“Does Switzerland have a moon? If it does, I love you to Switzerland and back.”
Alzheimer’s quotes
Hump Day
Nurse: Happy hump day, Love.
Patient: Oh yeah, who are we humping?
Bad Omen
“I’m watching your ears wiggle, if your right foot claps, it’s a bad omen.”
Worker Bees
“Don’t let your worker bees lose their spots.”
Time Machine
Nurse: A lot has changed since you were young. Did you ever think people would be stuck to phones they carry in their pockets?
100 year old Patient: No, I guess I would like a time machine to tell you all to get a life.
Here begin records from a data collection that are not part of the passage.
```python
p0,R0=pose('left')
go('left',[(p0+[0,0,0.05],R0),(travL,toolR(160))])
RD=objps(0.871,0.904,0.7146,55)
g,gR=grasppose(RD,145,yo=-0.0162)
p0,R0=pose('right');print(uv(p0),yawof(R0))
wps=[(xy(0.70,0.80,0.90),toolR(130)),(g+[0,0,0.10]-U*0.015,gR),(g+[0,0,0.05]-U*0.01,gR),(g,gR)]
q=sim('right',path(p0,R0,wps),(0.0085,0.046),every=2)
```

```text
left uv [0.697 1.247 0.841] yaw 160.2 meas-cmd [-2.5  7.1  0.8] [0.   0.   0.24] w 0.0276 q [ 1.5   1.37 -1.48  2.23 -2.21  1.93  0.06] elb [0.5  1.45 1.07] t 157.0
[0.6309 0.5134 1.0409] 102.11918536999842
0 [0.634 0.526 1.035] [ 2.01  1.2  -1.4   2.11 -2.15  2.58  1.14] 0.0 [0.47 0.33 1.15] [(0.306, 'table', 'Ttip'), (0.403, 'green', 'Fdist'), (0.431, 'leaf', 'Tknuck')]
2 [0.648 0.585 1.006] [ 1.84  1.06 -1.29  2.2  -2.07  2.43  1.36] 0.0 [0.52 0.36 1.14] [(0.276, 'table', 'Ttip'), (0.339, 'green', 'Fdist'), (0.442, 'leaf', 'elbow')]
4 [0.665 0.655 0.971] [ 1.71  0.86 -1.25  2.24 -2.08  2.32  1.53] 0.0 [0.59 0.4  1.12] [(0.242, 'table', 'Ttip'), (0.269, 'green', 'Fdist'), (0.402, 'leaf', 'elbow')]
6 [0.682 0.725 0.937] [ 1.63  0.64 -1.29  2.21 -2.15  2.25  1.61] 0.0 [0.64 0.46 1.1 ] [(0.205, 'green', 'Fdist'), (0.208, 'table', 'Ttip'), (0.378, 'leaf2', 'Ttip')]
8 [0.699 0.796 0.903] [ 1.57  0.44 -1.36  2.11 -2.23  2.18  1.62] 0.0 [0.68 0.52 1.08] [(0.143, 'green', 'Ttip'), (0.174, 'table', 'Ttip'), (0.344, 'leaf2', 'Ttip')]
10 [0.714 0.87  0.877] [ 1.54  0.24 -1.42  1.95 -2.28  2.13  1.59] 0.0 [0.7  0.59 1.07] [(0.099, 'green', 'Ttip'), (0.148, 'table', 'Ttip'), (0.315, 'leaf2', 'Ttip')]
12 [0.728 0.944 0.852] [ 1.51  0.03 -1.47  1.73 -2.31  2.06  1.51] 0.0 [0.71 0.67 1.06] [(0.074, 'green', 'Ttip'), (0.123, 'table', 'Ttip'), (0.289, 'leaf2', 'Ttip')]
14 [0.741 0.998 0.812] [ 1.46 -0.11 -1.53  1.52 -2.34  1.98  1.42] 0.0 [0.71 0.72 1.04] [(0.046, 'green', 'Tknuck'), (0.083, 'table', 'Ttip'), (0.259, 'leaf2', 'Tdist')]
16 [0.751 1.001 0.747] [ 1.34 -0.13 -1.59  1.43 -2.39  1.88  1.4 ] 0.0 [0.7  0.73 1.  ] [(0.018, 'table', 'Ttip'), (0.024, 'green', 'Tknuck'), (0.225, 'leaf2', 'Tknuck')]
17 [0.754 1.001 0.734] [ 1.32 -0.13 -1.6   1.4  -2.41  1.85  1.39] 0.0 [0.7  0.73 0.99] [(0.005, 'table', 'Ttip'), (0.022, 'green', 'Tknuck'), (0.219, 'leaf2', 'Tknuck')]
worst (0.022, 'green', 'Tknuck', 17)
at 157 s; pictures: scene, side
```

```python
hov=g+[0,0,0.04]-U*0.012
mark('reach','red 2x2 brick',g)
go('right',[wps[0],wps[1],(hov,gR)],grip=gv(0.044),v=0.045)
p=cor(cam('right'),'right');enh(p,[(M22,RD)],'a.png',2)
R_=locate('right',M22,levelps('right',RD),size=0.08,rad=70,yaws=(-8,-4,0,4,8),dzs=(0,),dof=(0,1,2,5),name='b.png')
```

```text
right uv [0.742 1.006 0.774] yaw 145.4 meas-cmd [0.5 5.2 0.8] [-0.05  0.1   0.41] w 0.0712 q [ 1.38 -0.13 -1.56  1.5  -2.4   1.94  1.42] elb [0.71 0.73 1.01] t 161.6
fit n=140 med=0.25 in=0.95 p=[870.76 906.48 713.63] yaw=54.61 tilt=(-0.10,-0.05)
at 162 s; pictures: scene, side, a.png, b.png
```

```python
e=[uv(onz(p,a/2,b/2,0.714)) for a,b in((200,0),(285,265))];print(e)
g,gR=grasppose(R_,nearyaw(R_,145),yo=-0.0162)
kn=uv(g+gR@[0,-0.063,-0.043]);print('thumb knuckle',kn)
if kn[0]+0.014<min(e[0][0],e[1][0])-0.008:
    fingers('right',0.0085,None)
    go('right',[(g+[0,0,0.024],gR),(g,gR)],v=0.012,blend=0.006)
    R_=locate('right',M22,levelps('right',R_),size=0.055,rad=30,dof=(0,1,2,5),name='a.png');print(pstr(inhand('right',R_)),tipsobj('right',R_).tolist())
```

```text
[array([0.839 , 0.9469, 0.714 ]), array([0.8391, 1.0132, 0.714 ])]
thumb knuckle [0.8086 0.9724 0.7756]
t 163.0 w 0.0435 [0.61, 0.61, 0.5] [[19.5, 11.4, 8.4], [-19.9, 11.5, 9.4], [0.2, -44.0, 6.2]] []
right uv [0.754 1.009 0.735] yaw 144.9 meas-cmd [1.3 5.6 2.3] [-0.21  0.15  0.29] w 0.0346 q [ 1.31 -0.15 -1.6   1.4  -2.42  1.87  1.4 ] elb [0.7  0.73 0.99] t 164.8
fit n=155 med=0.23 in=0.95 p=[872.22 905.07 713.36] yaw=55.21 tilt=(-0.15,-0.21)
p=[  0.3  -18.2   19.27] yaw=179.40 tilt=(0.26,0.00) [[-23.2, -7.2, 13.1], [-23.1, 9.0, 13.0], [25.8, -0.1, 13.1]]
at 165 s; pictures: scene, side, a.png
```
Nurse: You need a time machine for that?
Patient: I need one to prove how stupid this conversation is.
Say My Name
Nurse: Say my name.
Patient: Squirrel Dog
Information
“You better get off your ass because that’s where the information is coming from.”
Sandman Poetry
“I’m listening to the sandman across the moon. He told me you ran away too soon.”
Rain Ditch
“You need a hard bodied young man to stick you in a rainy ditch somewhere.”
Mushroom
“Did you see the giant mushroom that attacked my car?”
Dehydration
“What are you doing to intimately dehydrate me before dinner?”
Heart Failure
“Go ahead lady, take another swig of that heart failure on ice.”
Blouse
“Can I look down your blouse to make my belly feel better?”
Parrot
“I’m going to hire a parrot to squirt on your glasses.”
Periodicals
“How did you get your periodicals so small?”
Beer Run
“I’d like to make a call to whatever airline is making beer runs.”
Zip Zap
“I just want something to make my heart go zip-zap-how-bout-that.”
Slugs
“We go together like slugs in the night.”
Row Your Boat
Patient: “You look like you swim a gay ocean. Do you row your boat in that sea?”
Nurse: “No Sir, I seem to always end up rowing on the Dead Sea.”
Summer Hole
“You guys have really gone up my summer hole.”